Proteins are crucial to the development of life, but the process by which they were first created and maintained in cells is an interesting riddle for scientists. Most proteins rely on other proteins, called chaperones, to fold them into shape so that they can work. But these chaperone proteins require the proteins they fold for their own synthesis.
Chaperones are also important for the maintenance of healthy proteins. When exposed to stressors such as high temperature or harsh chemicals, proteins may unfold in a process called denaturing and are rendered useless — a major problem for the body. Diseases like sickle cell anemia, Alzheimer’s and Parkinson’s all result from misfolded proteins.
LSA senior Nico Wagner, a co-author of the paper, said inorganic polyphosphate’s simple, non-proteinaceous nature is an important characteristic that may answer this riddle.

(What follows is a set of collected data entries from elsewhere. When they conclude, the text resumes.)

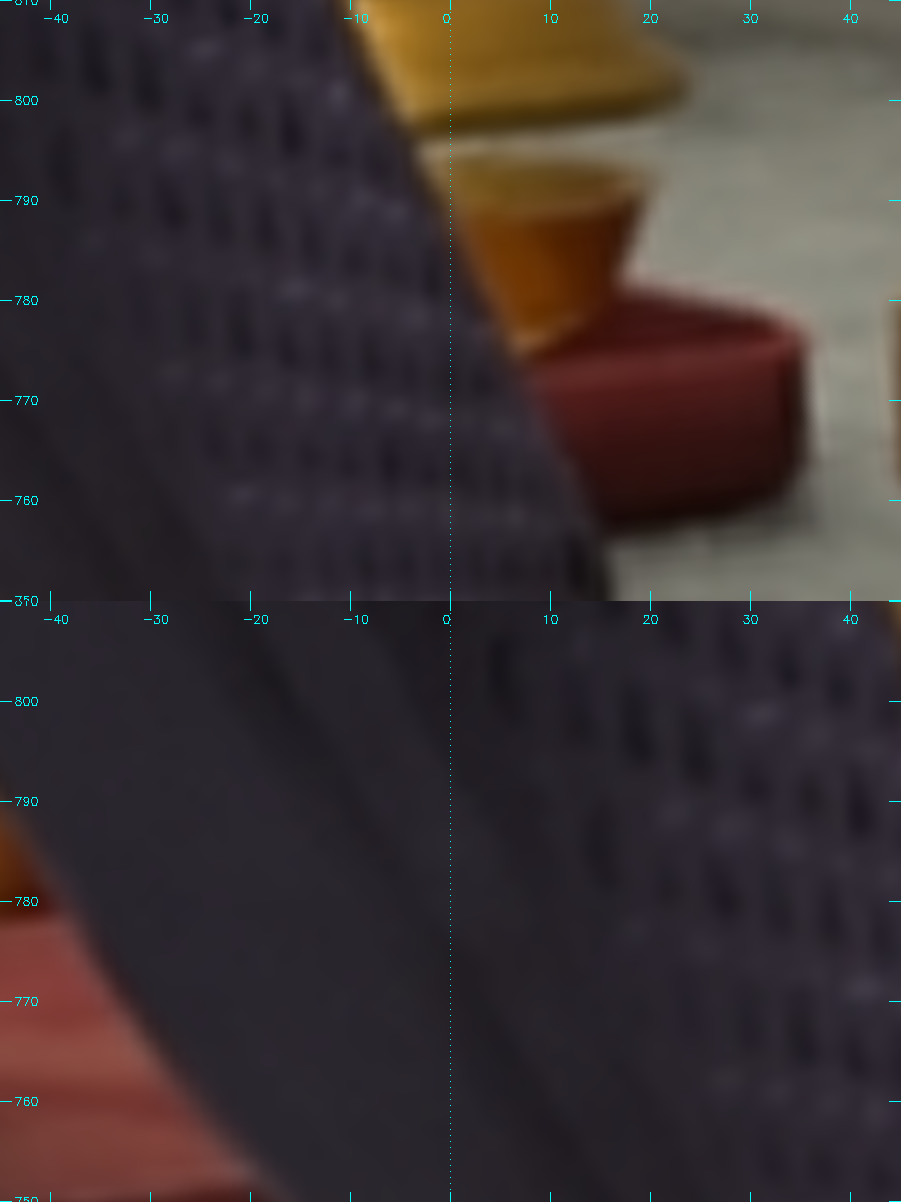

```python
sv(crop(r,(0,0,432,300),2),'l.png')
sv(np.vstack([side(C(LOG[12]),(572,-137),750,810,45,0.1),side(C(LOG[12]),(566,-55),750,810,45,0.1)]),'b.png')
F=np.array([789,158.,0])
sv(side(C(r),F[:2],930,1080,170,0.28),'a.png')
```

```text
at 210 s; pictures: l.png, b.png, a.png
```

“We think that it’s unlikely that the first proteins just folded without any help, they had something to help them and that something had to be simple because it couldn’t be another protein, or else you would have a chicken-or-egg question,” he said.
Inorganic polyphosphate, also known as polyP, is made up of a long chain of phosphate molecules, which are common in the cell. The fact that it may act as a chaperone while not being a protein, in addition to its demonstrated ancient origins, makes it a tempting candidate for a crucial molecule in the development of life.

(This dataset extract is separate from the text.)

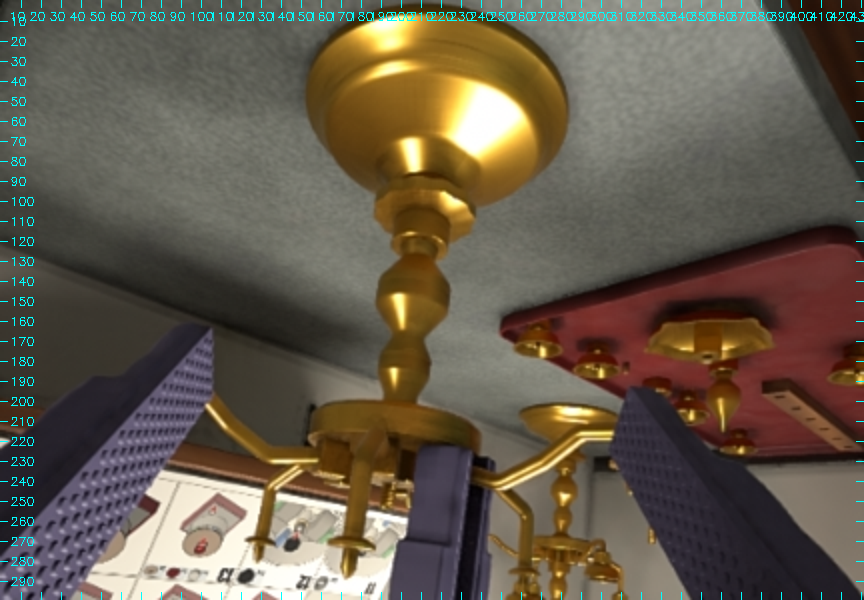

Jakob said the research interest came from an observation made by researchers in the lab: when cells were exposed to stress, they became starved for ATP, the high-energy molecule needed to create polyP.

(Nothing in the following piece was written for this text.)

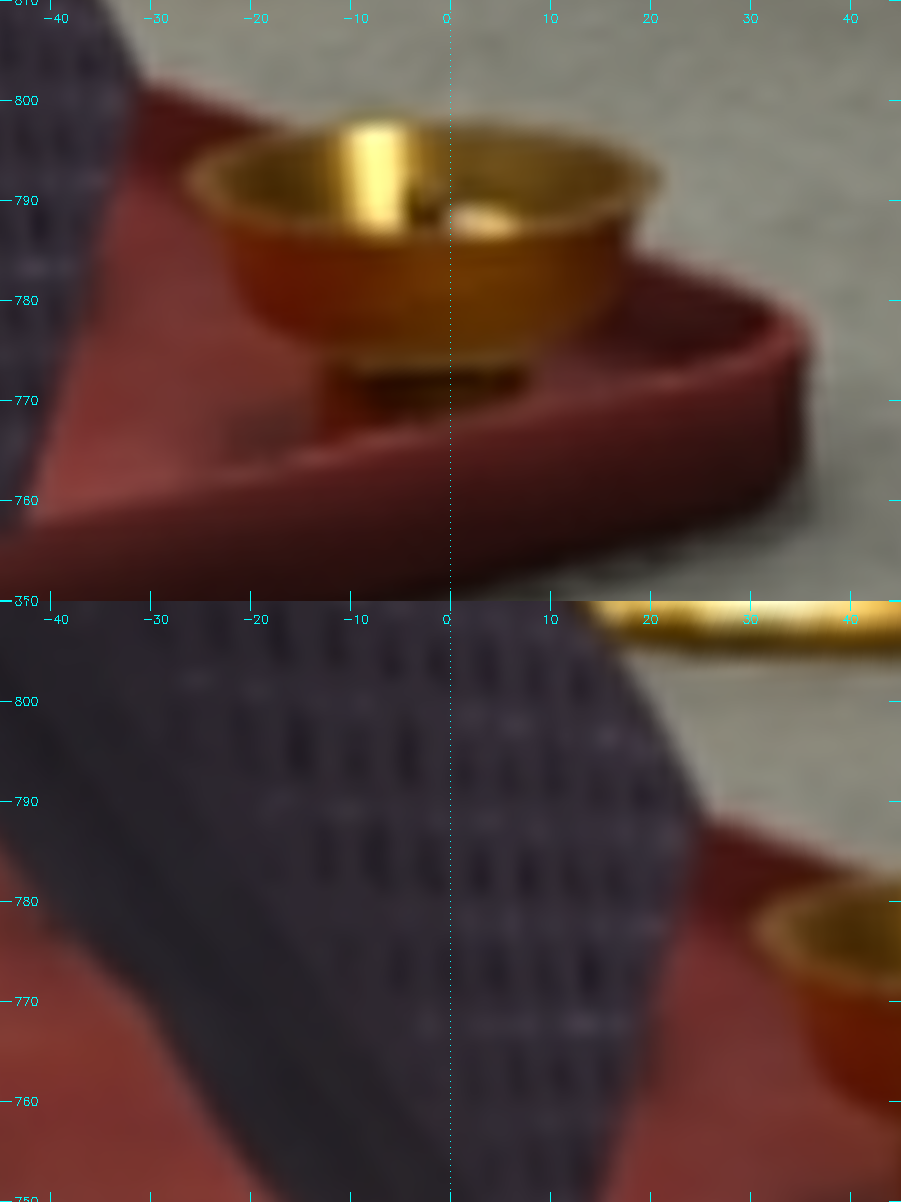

Further experiments compared bacteria that were able to produce polyP to bacteria that couldn’t, and examined proteins in solutions exposed to polyP with proteins not exposed to polyP. The results showed that proteins exposed to polyP reacted to stress much better than proteins that were not exposed, which quickly unfolded and became useless.
Based on these results, the researchers are confident that polyP acts as an important chaperone-protein replacement. It has been found in all of the organisms in which it has been tested for, and is believed to exist in all forms of life, pointing to its evolutionary significance.
Wagner said the next step is to figure out how exactly polyP works to protect proteins. Jakob emphasized that this could have clinical consequences for diseases resulting from misfolded proteins. Further understanding of protein folding and the molecules involved could potentially lead to insights in treating these diseases.